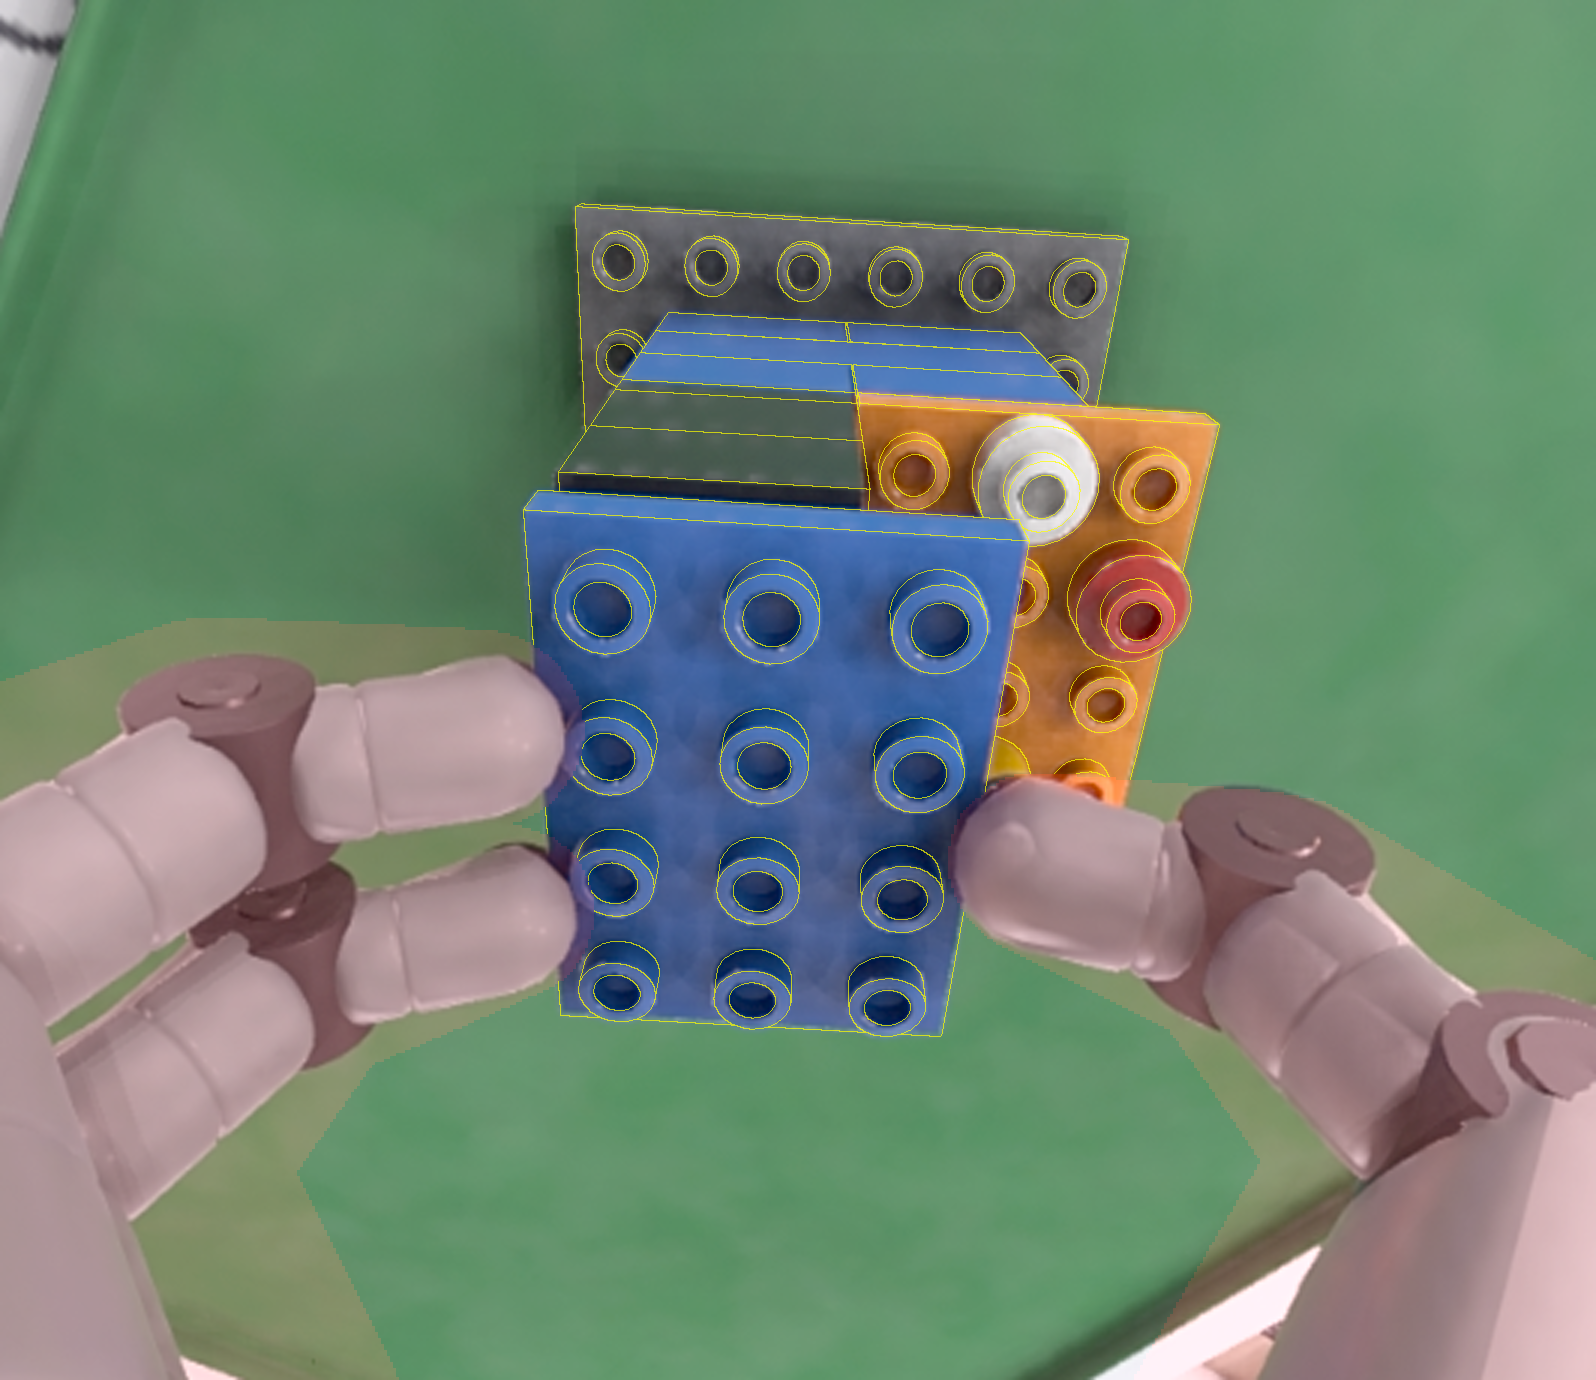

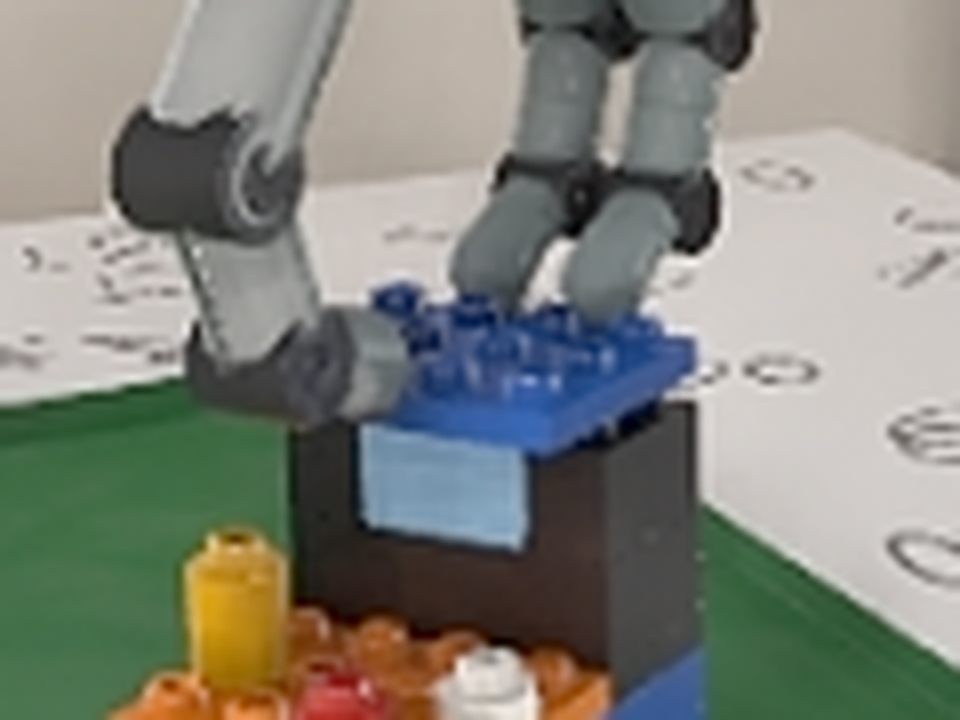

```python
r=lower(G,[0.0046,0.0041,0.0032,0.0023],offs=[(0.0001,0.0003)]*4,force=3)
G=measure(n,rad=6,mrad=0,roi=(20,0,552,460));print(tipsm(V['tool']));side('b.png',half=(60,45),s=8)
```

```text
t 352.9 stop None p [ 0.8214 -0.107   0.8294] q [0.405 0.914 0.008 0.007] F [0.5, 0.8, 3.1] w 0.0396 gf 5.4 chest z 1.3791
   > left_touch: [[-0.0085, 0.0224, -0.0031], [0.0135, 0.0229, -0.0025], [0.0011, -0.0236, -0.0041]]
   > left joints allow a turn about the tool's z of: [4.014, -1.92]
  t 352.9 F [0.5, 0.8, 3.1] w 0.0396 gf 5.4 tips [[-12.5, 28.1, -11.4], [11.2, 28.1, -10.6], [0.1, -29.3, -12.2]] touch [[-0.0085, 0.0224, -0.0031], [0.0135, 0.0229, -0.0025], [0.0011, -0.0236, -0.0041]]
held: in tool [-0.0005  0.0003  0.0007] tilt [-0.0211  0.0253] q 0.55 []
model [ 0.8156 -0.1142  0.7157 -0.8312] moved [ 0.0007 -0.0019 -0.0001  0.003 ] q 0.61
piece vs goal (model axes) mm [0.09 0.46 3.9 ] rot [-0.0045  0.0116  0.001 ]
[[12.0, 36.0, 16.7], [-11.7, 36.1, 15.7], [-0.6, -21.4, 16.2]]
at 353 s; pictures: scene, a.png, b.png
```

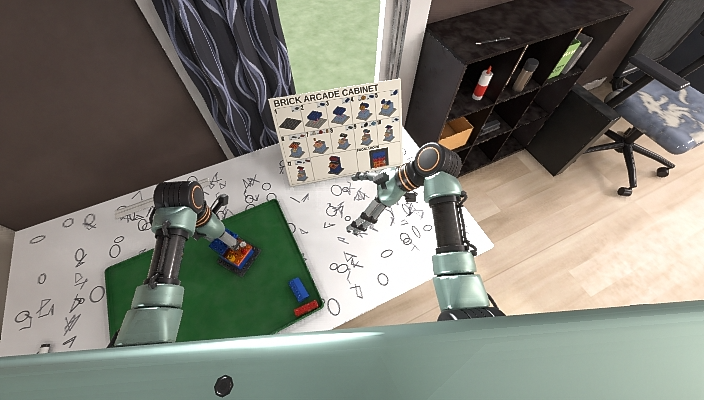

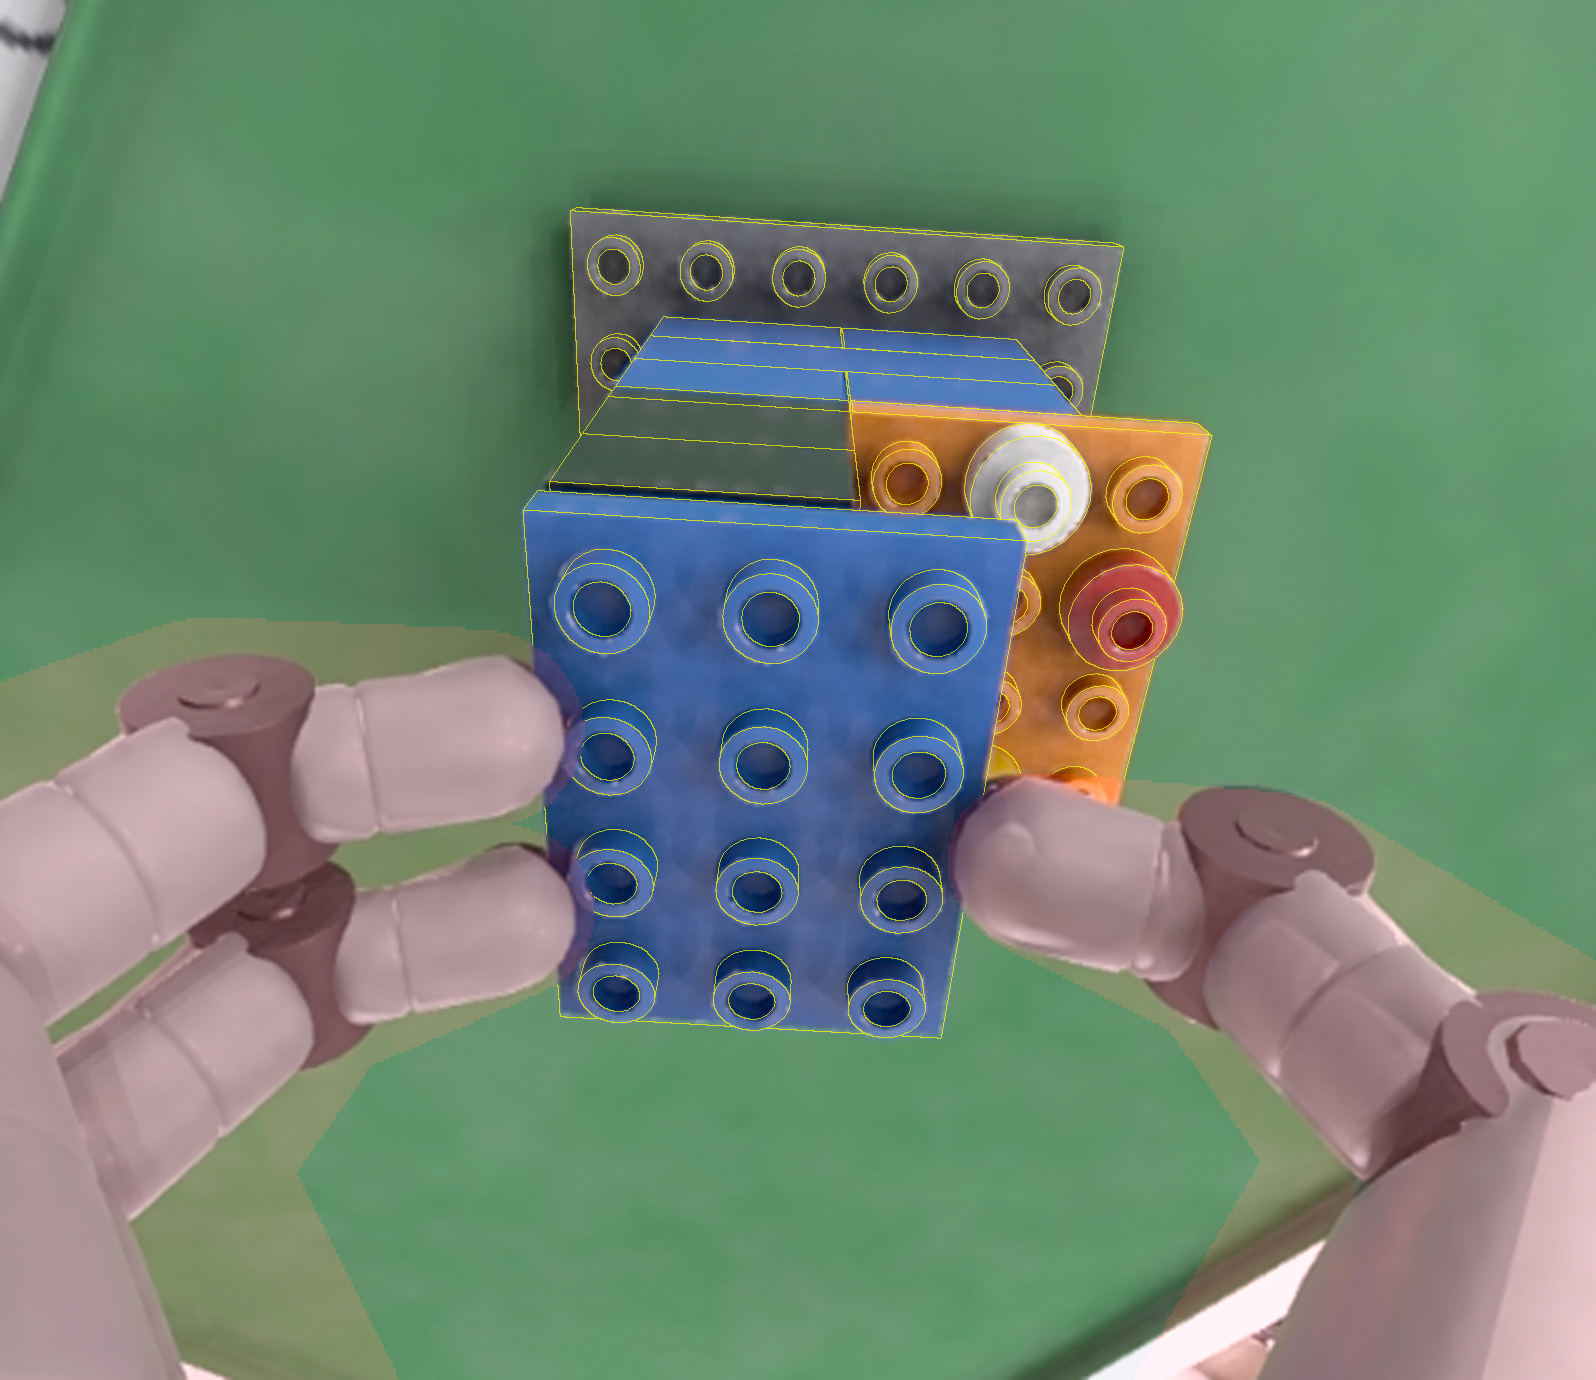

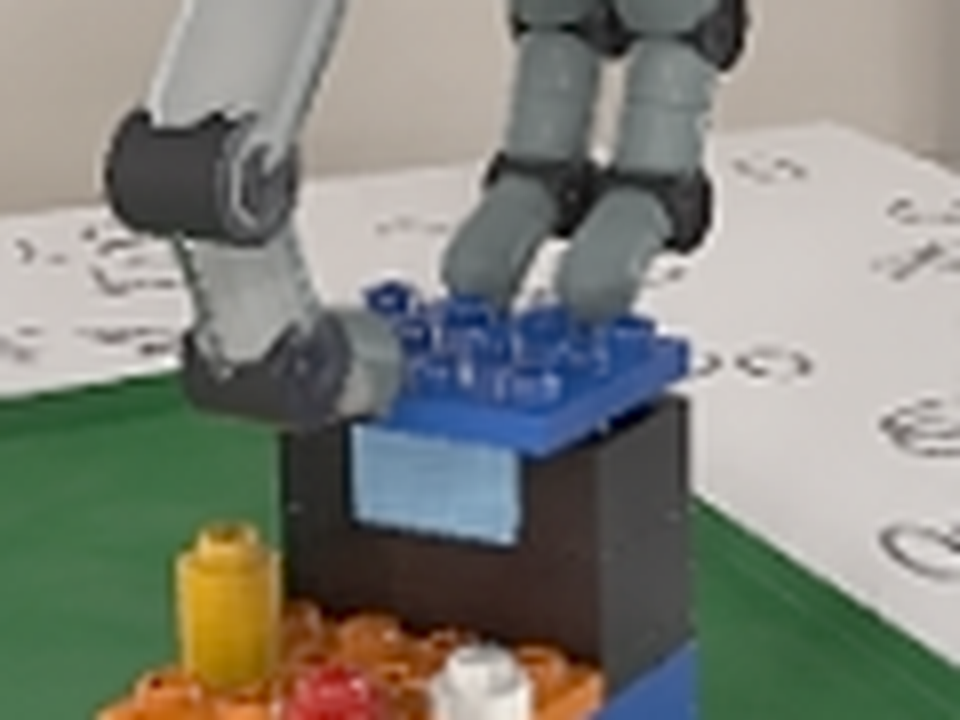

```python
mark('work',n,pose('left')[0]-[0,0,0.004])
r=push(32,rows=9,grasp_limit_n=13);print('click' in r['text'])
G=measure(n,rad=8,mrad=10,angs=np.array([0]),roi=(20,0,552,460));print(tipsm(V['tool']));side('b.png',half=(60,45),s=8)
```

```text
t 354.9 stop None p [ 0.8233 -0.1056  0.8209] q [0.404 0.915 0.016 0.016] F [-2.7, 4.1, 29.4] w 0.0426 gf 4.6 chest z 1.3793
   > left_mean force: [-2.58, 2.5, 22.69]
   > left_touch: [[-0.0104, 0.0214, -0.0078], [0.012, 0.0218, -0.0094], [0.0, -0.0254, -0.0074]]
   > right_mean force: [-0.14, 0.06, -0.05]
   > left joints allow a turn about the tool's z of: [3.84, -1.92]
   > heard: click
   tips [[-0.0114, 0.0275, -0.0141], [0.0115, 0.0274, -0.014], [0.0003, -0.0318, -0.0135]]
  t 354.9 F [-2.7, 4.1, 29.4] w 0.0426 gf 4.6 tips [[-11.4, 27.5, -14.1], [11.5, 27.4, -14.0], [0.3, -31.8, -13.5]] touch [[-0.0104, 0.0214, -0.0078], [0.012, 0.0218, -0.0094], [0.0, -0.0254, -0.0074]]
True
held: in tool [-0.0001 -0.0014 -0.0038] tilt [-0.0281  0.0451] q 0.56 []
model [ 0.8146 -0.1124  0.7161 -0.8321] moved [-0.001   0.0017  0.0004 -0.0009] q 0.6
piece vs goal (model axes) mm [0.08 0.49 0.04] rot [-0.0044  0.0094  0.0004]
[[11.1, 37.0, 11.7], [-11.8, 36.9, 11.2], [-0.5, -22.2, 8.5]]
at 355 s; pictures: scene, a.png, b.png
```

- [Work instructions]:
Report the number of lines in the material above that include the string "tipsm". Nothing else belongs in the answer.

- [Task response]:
2